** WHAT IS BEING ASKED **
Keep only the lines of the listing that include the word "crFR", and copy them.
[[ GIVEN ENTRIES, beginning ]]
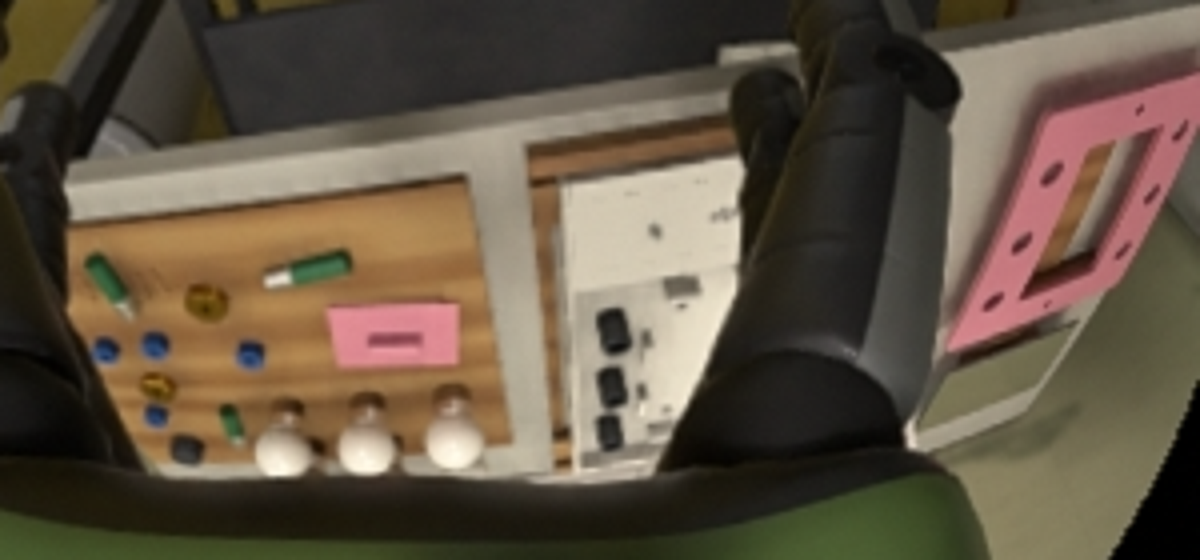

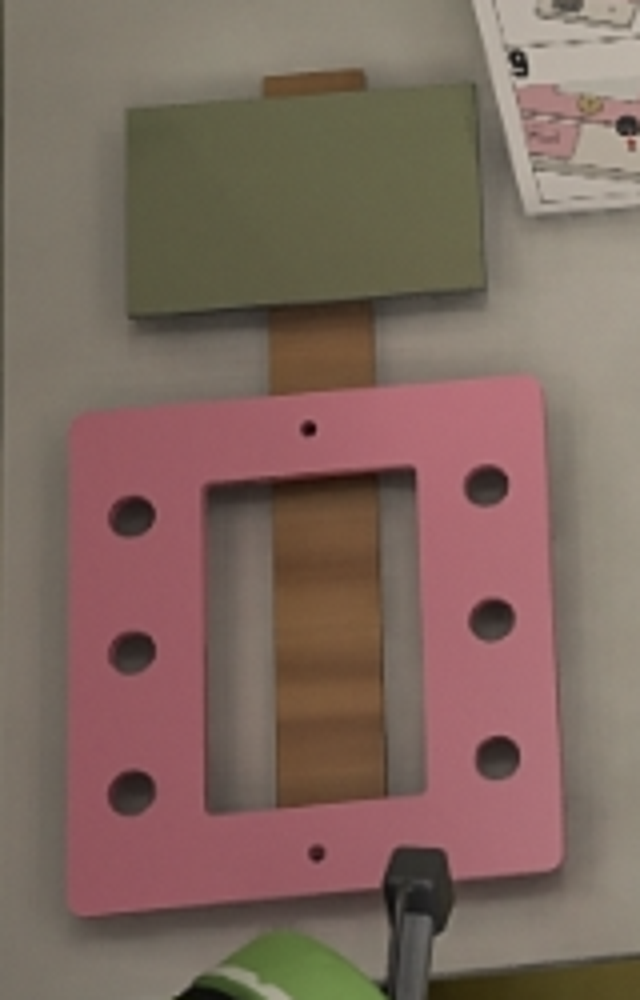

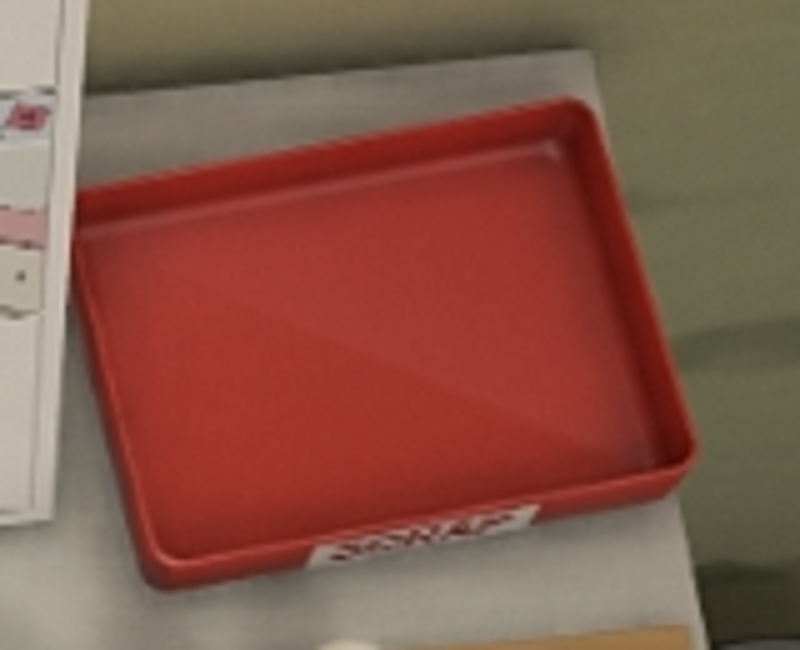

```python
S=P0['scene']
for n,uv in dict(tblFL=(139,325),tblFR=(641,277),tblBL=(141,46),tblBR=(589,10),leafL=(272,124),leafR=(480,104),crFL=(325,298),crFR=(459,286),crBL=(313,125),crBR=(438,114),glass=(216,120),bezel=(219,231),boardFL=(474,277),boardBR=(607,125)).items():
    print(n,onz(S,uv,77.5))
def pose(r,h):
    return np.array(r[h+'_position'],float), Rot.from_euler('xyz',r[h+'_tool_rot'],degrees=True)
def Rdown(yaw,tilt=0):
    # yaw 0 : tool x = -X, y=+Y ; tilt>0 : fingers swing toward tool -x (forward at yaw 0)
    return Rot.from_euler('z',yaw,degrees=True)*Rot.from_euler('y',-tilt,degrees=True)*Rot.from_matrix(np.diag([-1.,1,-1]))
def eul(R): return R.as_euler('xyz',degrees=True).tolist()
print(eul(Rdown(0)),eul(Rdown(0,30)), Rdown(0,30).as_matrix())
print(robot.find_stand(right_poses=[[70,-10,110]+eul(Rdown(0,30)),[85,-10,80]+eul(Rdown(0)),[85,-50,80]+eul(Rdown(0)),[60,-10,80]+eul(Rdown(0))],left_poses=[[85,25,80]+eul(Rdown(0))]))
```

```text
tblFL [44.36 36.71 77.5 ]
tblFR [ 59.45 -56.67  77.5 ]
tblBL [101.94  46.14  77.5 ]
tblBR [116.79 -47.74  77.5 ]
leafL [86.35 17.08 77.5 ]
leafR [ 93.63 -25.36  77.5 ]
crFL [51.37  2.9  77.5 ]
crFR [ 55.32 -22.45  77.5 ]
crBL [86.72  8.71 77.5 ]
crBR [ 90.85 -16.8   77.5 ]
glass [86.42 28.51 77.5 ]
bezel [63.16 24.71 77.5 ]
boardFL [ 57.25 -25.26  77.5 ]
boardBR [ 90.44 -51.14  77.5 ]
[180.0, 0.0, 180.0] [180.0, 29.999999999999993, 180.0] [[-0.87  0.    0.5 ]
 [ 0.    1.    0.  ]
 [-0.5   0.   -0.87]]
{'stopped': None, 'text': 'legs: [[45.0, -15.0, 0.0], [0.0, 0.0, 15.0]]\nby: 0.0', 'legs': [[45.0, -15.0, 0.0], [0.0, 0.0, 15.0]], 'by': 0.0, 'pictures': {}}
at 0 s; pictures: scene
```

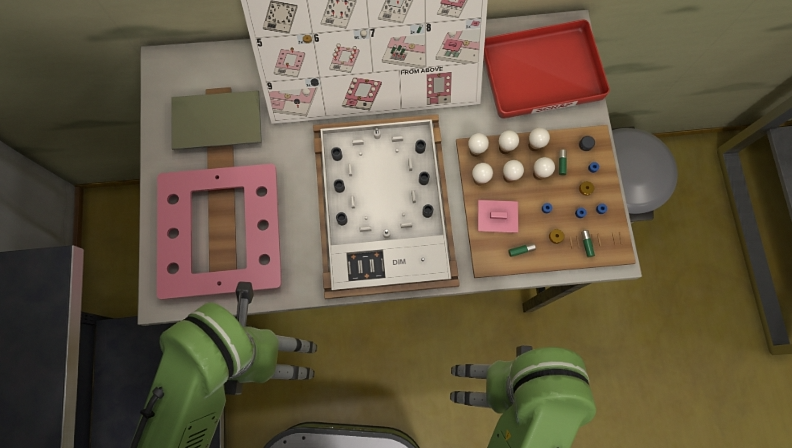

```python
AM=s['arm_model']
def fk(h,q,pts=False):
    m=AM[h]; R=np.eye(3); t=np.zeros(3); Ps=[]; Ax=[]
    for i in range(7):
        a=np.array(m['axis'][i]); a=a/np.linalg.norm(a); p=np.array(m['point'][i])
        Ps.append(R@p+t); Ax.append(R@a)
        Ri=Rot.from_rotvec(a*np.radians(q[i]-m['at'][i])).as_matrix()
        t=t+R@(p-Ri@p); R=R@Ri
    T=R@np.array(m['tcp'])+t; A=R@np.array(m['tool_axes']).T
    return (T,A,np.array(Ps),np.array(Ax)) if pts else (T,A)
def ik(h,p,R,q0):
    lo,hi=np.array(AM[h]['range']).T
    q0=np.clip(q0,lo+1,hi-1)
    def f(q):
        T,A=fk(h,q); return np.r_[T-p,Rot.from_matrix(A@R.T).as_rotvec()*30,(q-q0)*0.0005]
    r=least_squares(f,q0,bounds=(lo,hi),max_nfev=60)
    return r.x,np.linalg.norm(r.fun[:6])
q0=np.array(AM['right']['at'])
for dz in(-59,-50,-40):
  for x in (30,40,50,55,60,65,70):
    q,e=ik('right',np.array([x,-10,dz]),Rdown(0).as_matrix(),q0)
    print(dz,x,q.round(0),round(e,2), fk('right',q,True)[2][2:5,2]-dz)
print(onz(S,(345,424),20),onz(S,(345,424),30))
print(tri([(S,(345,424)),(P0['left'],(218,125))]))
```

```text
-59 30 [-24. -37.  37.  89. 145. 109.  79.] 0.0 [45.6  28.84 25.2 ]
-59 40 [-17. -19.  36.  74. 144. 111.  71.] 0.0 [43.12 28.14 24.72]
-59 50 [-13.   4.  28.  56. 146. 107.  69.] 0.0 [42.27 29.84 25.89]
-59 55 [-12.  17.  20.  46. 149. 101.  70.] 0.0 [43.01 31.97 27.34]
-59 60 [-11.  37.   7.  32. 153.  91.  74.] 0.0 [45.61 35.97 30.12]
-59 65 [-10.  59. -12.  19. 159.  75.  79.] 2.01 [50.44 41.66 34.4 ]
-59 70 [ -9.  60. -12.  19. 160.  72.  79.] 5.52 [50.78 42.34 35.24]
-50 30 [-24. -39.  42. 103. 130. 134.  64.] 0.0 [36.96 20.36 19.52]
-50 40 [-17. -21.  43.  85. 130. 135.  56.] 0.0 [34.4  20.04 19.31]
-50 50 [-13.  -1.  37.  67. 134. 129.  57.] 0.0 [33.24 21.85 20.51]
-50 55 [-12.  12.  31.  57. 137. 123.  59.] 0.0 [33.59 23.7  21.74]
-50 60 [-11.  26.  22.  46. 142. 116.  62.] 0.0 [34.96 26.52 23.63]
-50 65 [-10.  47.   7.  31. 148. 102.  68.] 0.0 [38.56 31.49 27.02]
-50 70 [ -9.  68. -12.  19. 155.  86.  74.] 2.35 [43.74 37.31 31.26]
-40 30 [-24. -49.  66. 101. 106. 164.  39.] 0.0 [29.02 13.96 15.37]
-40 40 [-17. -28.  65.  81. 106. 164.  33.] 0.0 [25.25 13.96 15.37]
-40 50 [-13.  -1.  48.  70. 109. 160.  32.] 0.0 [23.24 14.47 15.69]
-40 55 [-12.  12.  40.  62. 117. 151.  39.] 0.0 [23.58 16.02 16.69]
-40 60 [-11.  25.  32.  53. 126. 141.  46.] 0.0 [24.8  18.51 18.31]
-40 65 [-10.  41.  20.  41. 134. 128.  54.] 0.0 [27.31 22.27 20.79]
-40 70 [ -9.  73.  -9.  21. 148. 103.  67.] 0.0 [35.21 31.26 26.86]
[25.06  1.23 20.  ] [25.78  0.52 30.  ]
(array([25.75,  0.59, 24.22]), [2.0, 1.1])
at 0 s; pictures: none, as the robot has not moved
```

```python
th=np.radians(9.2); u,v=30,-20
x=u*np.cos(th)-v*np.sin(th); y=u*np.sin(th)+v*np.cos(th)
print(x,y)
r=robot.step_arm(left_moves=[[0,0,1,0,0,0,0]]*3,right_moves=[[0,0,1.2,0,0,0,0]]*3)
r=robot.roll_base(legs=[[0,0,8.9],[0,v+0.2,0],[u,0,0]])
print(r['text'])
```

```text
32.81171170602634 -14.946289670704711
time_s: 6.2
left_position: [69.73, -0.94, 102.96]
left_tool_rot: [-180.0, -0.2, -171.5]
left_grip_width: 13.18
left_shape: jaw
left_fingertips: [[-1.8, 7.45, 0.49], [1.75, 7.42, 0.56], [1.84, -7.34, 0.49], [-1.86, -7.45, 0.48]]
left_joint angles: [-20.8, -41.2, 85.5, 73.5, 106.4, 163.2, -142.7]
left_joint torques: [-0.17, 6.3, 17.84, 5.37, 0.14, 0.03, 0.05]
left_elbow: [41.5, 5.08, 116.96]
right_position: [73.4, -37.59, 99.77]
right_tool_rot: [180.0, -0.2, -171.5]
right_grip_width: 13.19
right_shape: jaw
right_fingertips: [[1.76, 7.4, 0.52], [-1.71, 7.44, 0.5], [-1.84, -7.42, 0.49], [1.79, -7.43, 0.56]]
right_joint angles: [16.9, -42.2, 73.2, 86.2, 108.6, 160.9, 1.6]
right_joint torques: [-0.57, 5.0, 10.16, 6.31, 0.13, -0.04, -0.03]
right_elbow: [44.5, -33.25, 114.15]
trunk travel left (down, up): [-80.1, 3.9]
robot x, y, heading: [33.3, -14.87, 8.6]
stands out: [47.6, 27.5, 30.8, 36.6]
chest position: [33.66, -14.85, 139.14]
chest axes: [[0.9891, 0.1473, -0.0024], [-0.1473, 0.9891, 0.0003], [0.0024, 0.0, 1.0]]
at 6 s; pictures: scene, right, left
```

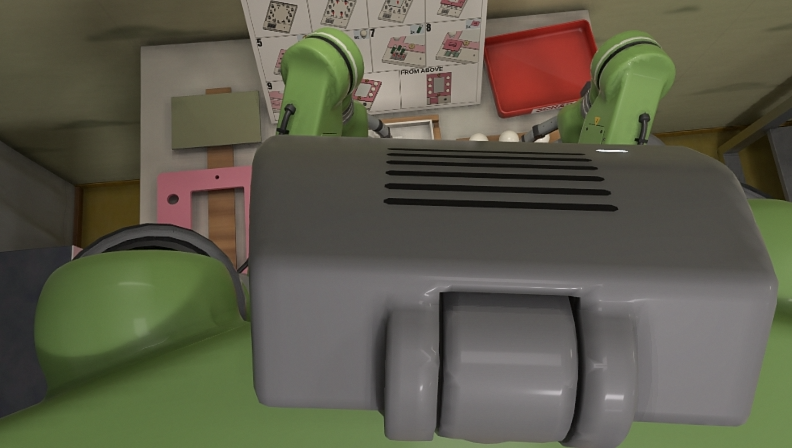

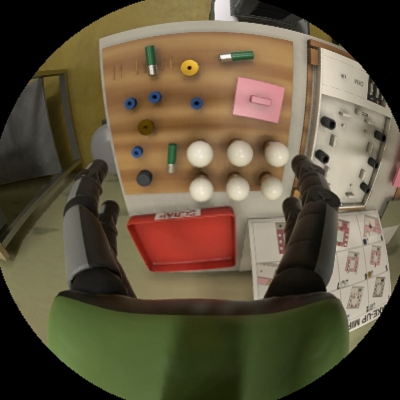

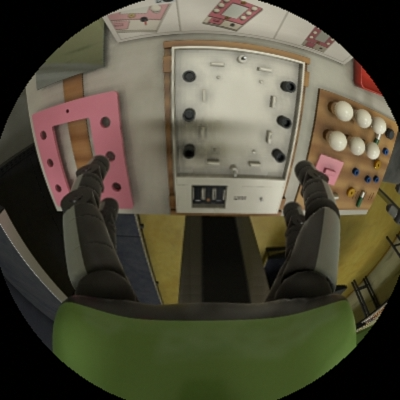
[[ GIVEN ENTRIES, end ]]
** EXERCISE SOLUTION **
for n,uv in dict(tblFL=(139,325),tblFR=(641,277),tblBL=(141,46),tblBR=(589,10),leafL=(272,124),leafR=(480,104),crFL=(325,298),crFR=(459,286),crBL=(313,125),crBR=(438,114),glass=(216,120),bezel=(219,231),boardFL=(474,277),boardBR=(607,125)).items():
crFR [ 55.32 -22.45  77.5 ]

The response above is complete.